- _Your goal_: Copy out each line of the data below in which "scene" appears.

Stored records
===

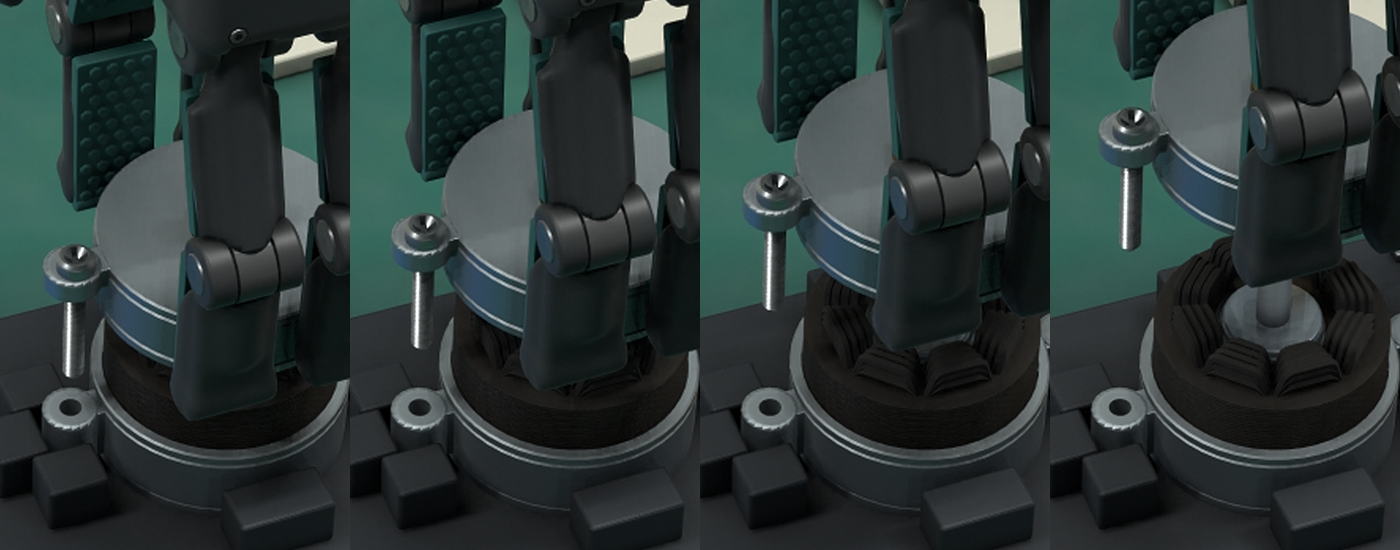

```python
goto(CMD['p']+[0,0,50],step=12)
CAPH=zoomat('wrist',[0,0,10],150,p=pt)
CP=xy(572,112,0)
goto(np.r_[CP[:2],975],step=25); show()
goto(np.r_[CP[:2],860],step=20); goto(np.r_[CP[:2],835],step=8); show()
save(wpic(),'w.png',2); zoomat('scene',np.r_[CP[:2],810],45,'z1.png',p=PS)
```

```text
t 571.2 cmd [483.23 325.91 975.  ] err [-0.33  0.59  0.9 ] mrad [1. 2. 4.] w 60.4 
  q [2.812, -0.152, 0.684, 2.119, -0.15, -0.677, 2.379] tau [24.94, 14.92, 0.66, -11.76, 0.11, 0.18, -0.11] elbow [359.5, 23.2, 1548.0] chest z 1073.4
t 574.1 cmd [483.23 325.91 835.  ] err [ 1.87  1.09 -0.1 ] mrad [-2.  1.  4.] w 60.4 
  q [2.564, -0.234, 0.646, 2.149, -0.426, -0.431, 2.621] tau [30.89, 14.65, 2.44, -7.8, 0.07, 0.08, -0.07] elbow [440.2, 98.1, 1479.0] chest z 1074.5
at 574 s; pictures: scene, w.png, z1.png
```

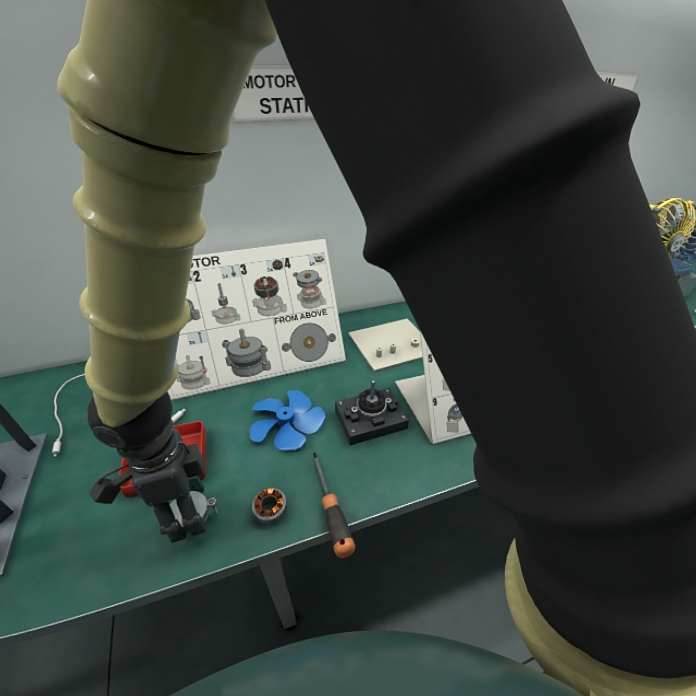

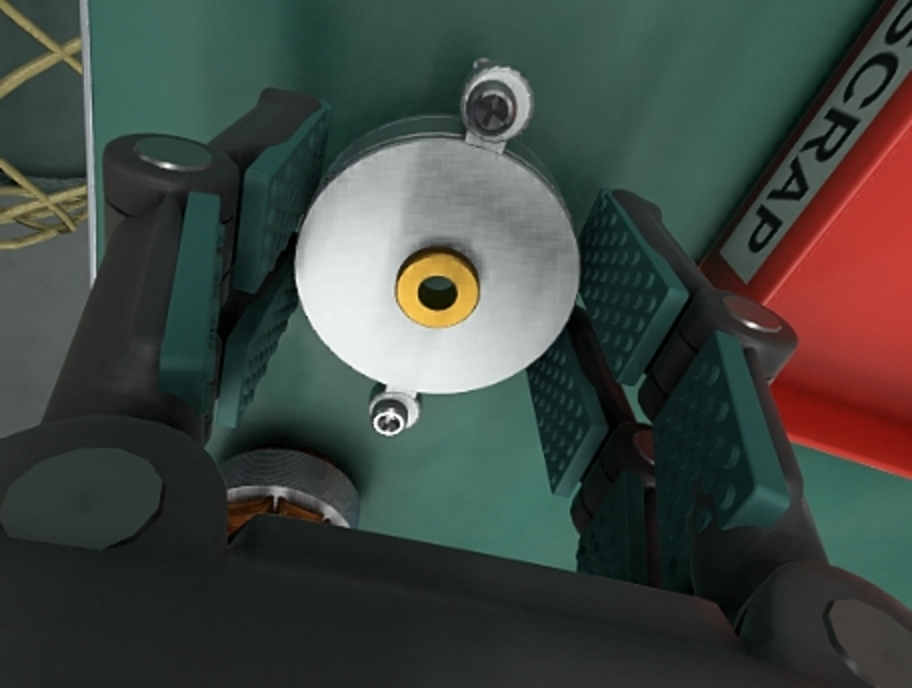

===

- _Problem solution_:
save(wpic(),'w.png',2); zoomat('scene',np.r_[CP[:2],810],45,'z1.png',p=PS)
at 574 s; pictures: scene, w.png, z1.png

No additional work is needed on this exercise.